Alberto Yáñez Boyer, Ramón y Cajal researcher at BIOTECMED (Interdisciplinary Research Structure in Biotechnology and Biomedicine) and the Department of Microbiology and Ecology at the University of Valencia (UV), participates in a study on the C9orf72 gene and its mutations in the immune system.
The paper suggests that inhibiting activation of the STING protein could be a new therapeutic strategy to treat patients with C9orf72 mutations with frontotemporal dementia (FTD) and hereditary amyotrophic lateral sclerosis (ALS).
Mutations in the C9orf72 gene are the most common known causes of frontotemporal dementia (FTD) and hereditary amyotrophic lateral sclerosis (ALS), a progressive neurodegenerative disease that rapidly affects motor neurons in the brain and spinal cord, which stop sending messages to muscles, causing muscle weakening and inability to move. Mutations of this gene in patients cause both the production of toxic proteins and the decrease in the expression of the C9orf72 gene.
Alberto Yáñez, researcher of the University of Valencia, collaborates in this study, which was recently published in journal Nature. It is led by the laboratory of researcher Robert Baloh of the Institute of Regenerative Medicine, the Department of Neurology and the Center for Neural Sciences and Medicine of Cedars-Sinai Medical Center Hospital, in Los Angeles (USA).
In previous research, published in the journal Science, we demonstrated an unexpected role for C9orf72 in the regulation of the immune system. This was interesting, as patients with FTD/ALS tend to develop autoimmune diseases, but the reason for this increased risk in these patients was still unclear.”

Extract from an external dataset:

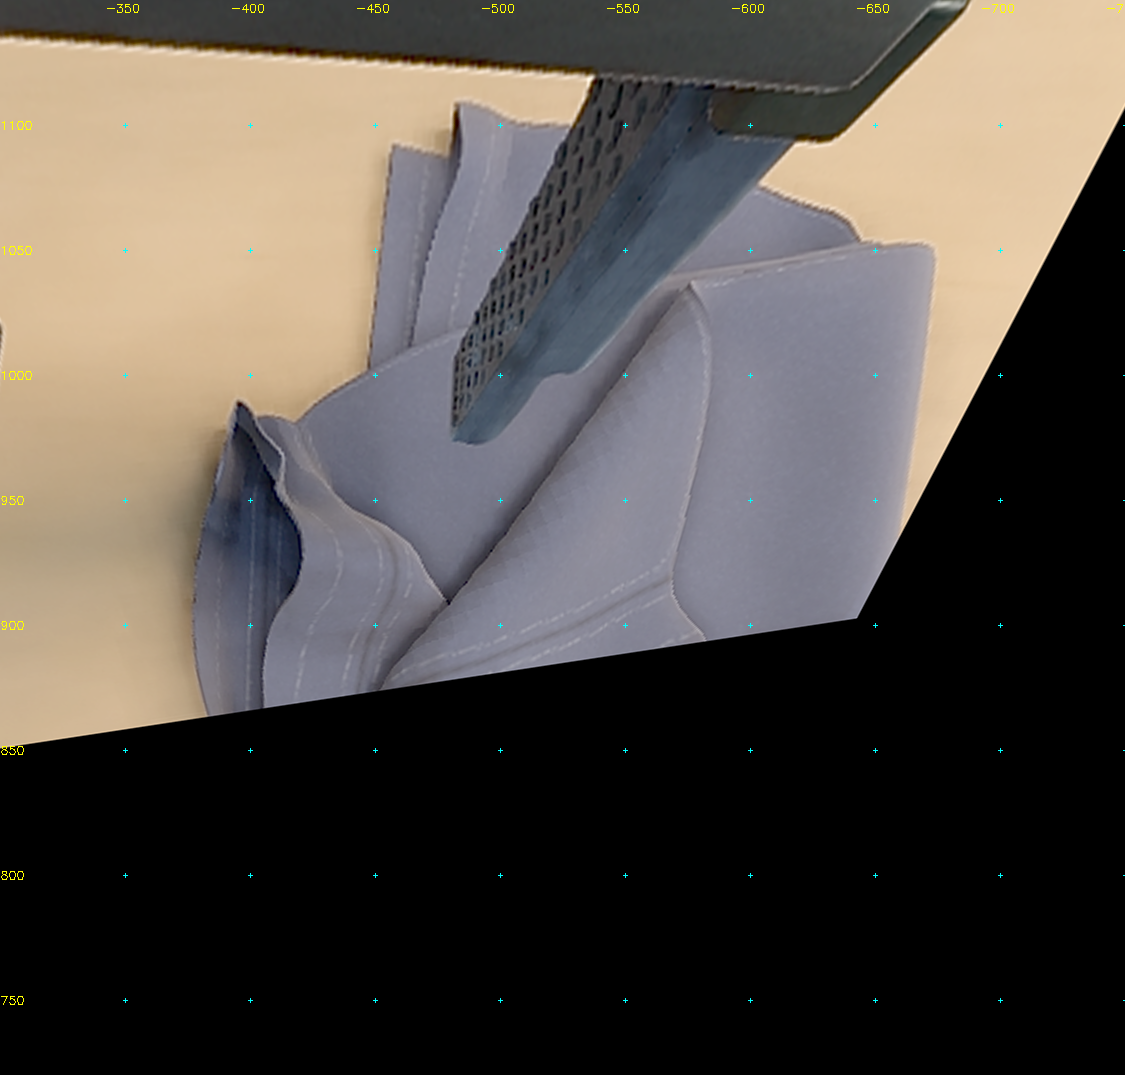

Alberto Yáñez Boyer, Researcher, University of Valencia
In this study, they show that C9orf72 regulates the function of STING, a critical sensor of viral infections within the innate immune system.
Yáñez Boyer explains that what they observed in a mouse model “is that the loss of C9orf72 causes STING to become hyperactive inducing a large systemic inflammation. In addition, we found a similar overactive inflammatory signal in the blood and tissues of ALS patients carrying the C9orf72 mutation. We finally found that we could suppress this overactive inflammation using a STING inhibitor”, explains the UV researcher.

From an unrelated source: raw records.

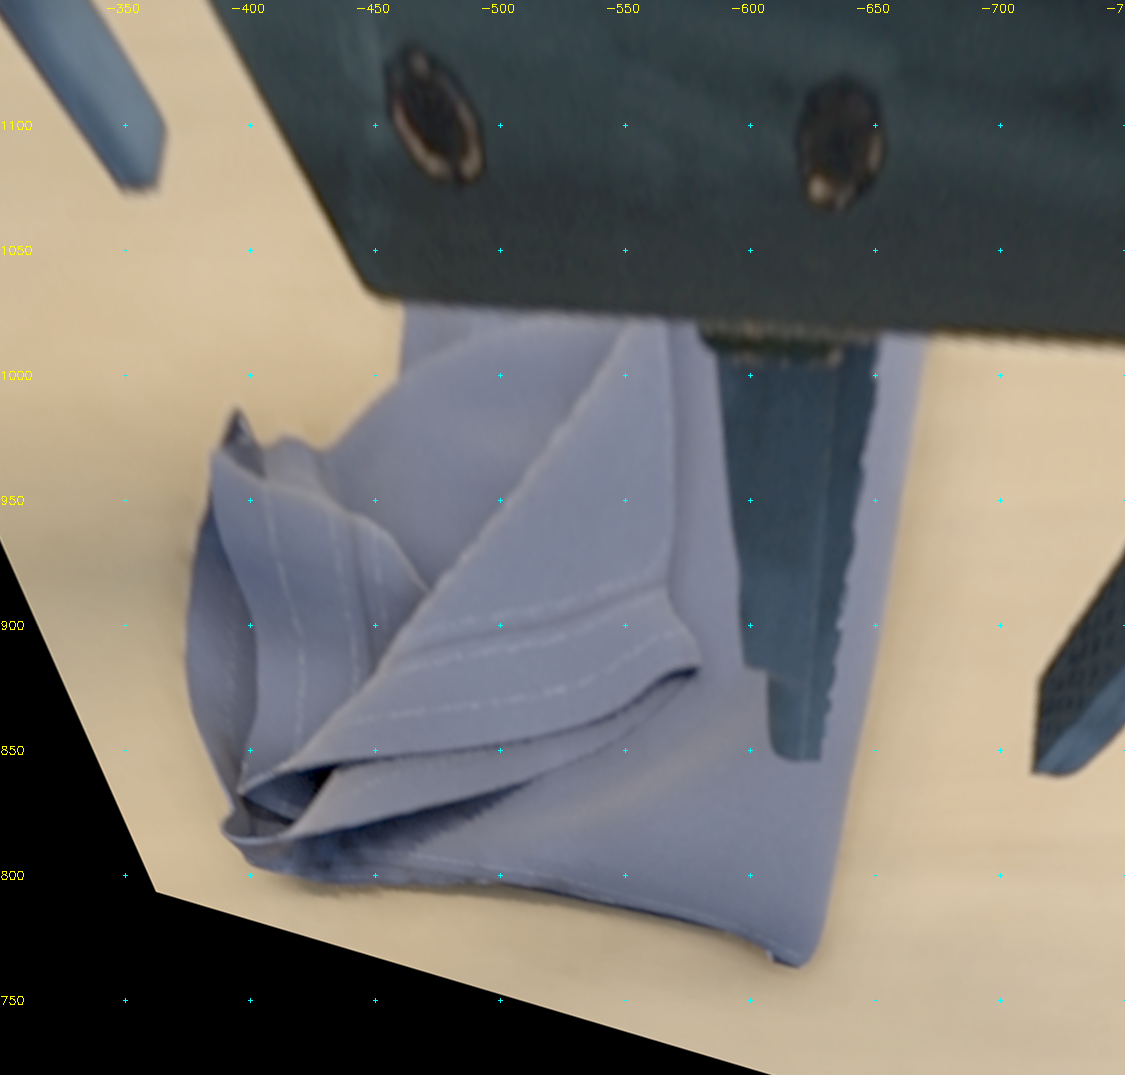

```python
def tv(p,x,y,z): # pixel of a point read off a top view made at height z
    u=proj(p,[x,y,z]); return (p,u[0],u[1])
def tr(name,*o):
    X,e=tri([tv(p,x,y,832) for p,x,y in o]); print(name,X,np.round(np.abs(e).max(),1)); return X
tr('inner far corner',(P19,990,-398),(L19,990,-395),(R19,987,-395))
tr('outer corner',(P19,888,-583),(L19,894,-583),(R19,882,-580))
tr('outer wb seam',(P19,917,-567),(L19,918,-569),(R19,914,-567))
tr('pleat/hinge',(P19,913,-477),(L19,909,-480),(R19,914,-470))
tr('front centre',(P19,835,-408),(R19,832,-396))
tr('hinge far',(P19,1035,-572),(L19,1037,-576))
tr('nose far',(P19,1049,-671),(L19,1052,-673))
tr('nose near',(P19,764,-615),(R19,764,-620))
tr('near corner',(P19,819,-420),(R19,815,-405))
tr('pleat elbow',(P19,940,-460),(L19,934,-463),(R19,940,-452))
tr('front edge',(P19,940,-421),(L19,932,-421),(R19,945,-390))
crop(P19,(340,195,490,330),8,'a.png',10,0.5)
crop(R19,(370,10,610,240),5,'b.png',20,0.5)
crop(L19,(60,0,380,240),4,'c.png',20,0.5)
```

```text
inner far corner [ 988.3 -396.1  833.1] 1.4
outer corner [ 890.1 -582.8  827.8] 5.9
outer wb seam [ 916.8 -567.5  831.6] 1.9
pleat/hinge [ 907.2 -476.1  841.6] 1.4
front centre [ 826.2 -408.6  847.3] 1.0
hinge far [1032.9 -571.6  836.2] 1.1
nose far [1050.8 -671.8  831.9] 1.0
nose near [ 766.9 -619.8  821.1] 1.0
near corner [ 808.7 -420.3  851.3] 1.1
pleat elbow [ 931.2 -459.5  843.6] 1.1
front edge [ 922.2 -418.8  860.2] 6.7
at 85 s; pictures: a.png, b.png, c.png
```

The co-author of the paper published in Nature concludes that “these findings reveal that patients with C9orf72 mutations have a fundamentally altered immune system, with a tendency to autoimmunity and an altered response to viruses and other environmental pathogens. This study suggests that inhibiting STING activation could be a new therapeutic strategy for treating patients with FTD/ELA carrying C9orf72 mutations”.
McCauley, M. E., et al. (2020) C9orf72 in myeloid cells suppresses STING-induced inflammation. Nature. doi.org/10.1038/s41586-020-2625-x.